To better visualize the differences between the paired samples and detect assay-specific deviations, we grouped the results according to the differences in C_t values: (i) identical results (difference <1 cycle, 77/123, 63%); (ii) similar results (difference >1 and ≤3 cycles, 42/123, 34%); and (iii) deviating results (difference >3 cycles, 4/123, 3%). Means and ranges of C_t values in each group were 32.9 (22.8–40.6) for group 1, 33.8 (24.1–40.8) for group 2, and 36.8 (31.7–43.8) for group 3. Participants with identical results (group 1) reported using 37 different assays, those with similar results (group 2) reported 26 assays, and those with deviating results (group 3) reported four assays. Ten assays are represented in both groups 1 and 2, three are represented in groups 1 and 3, and one assay is represented in all three groups (Figure 2).

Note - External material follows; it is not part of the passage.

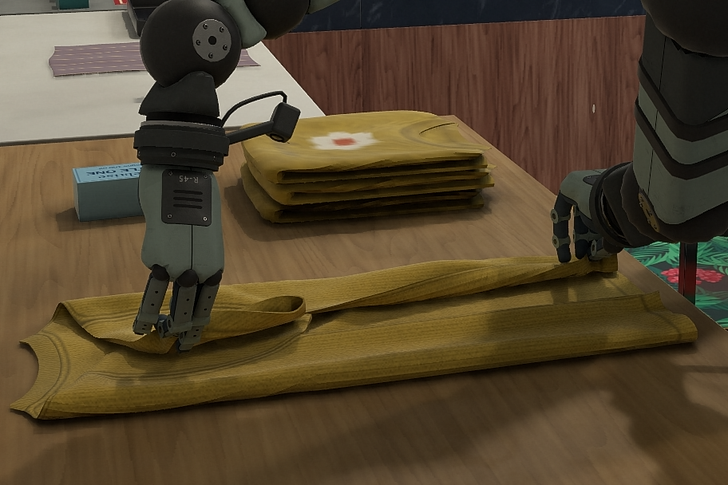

The results presented here indicate good reproducibility and thus high precision of the C_t values of most of the RT-PCR assays represented in this EQA round. As we previously noted, the detection rate of SARS-CoV-2 decreases with increasing C_t values [1], [2], [3]. Additionally, we observed that higher C_t values are more likely to be associated with greater differences between the two measurement results and thus with lower precision. By including paired samples and grouping the results based on the deviation in C_t values, we noted that only a few of the assays were categorized in more than one performance group (e.g., giving both identical results and deviating results). From this, we conclude that overall precision seems to rely on the performance of the individual assays and less on their operation. The fact that no false positive results were reported in this round confirms our earlier findings of low rates of false positive results in SARS-CoV-2 viral genome detection [3]. The high specificity of the test systems included in this EQA round was indicated by no false positive results obtained in the sample with the human betacoronavirus OC-43.

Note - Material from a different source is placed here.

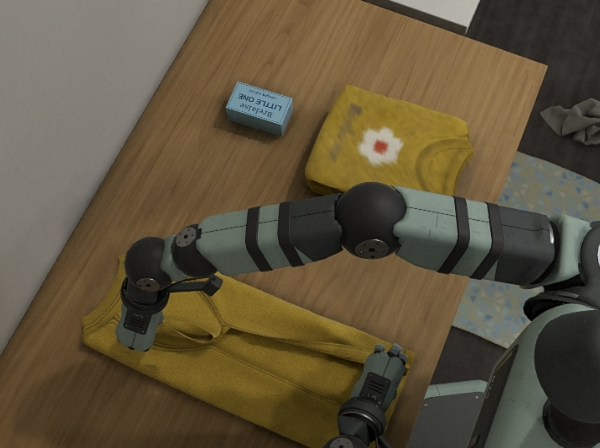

In summary, the performance of most SARS-CoV-2 virus genome detection assays in this EQA round is good, however some appear to tend to report comparatively high C_t values and thus less accurate and consequently false negative results. The use of such assays should be subject to risk analysis and assessment by their operators. The results presented here underline once again the great importance of EQA schemes for monitoring the performance of laboratories as well as of test systems. This applies in particular, if the infectious agent to be detected is a rapidly changing virus, the newly emerging variants of which have different clinical significance and a manifold of different test systems are in use.